In his presentation Bartomeu Monserrat-Sanchez showed how to include the effects of atomic vibrations in the calculation of total energies, electronic band gaps, and NMR parameters in first principles calculations. He demonstrated, for example, that static DMC and GW band gaps of diamond are in error by about 0.5 eV due to the neglect of electron-phonon coupling.
Prof. Sorella outlined his recently developed method for performing ab initio molecular dynamics simulations with quantum Monte Carlo. In this technique, ionic forces are computed using highly accurate variational wave functions containing several parameters that are fully optimized on the fly. He showed recent results obtained for hydrogen at high pressure and for liquid water at ambient conditions. Though preliminary the results were clearly very interesting and promising for future applications.
Pierre-Francois Loos of the National University of Australia gave an unusual but very interesting presentation showing that finite-size uniform electron gases can be used to create a generalised version of the local-density approximation. He observed that this new functional can be applied to one-dimensional inhomogeneous systems and that it yields accurate estimates of the correlation energy. He also discussed atoms and molecules in one dimension and demonstrated that, in distinct contrast to our world, one-dimensional atoms are bound by one-electron bonds.
Gareth Conduit’s talk was entitled “Pseudizing the Hamiltonian“. He began by describing the contact interaction often used in modelling ultracold atomic gases, and how it leads to pathological behavior driven by the divergence of the many-body wave function when two particles coalesce. He then proposed a family of smooth pseudopotentials which reproduce the scattering phase shifts of the contact interaction, resulting in significant improvements in efficiency when used in numerical calculations. Finally, he showed how to extend this formalism to generate a pseudopotential for the Coulomb electron-electron interaction in such a way that calculations can be accelerated by an order of magnitude.

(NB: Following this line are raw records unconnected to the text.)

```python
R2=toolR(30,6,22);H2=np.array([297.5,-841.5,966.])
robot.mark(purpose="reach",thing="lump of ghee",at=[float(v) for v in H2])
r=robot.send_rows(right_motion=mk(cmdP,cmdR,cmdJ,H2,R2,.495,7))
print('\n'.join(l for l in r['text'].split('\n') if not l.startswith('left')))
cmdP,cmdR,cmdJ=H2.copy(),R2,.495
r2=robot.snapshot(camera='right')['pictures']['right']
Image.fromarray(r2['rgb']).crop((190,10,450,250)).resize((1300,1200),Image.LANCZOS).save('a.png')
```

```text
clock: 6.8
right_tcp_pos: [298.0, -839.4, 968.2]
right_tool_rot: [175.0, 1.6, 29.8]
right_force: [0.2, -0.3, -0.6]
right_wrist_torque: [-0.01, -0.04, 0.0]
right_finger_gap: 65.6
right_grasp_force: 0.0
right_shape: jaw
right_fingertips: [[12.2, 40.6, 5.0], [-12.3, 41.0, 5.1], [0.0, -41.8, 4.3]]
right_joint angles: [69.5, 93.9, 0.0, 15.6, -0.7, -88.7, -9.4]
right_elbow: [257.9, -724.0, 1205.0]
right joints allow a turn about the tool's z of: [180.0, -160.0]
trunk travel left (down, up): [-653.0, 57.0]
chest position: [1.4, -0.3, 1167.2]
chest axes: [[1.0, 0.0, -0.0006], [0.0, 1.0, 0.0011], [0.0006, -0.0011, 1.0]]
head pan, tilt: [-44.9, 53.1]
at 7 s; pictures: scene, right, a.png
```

Mike Towler’s presentation focussed on ‘high-throughput QMC’ – motivated by the remark made by Tim Mueller at last year’s meeting: “By 2016-ish, we should be able to calculate QMC energies for every known inorganic material on a single supercomputer in about a week (roughly).” Towler showed how it was possible for QMC calculations to ‘monitor themselves’ so that (a) they know when they have equilibrated and it is possible to begin accumulating statistics, (b) they know when they have achieved a desired target for the statistical error bar – which may be set in input – and then automatically stop, and (c) they know when a desired target error bar is ‘unreasonable’ and cannot be attained with a reasonable amount of computation. This can largely be done in a statistically valid way using a ‘distribution-free’ technique which does not rely on the validity of the central limit theorem. It is to be hoped that techniques such as these can help to greatly improve the rate at which calculations of large datasets can be done.
Full configuration interaction QMC (FCIQMC) and related methods such as semi-stochastic QMC have received a substantial amount of attention in recent years, and we were treated to six separate talks on this topic. These techniques arguably have a non-traditional focus compared to regular QMC calculations since they attempt to obtain the full configuration interaction result, i.e., the exact result for a finite basis set, with reduced but still non-polynomial scaling. The utility of such results can typically be seen in the benchmarking of other finite basis methods for small molecules and dimers, but there have also been successes in applying FCIQMC directly to solids such as nickel oxide chains. One can argue that FCIQMC has, in some sense, created a bridge between the usual QMC community and the quantum chemistry community and demonstrated the benefits of a stochastic approach to users of wave function-based methods. Amongst other developments, this has resulted in a stochastic version of coupled cluster theory developed by Alex Thom and collaborators.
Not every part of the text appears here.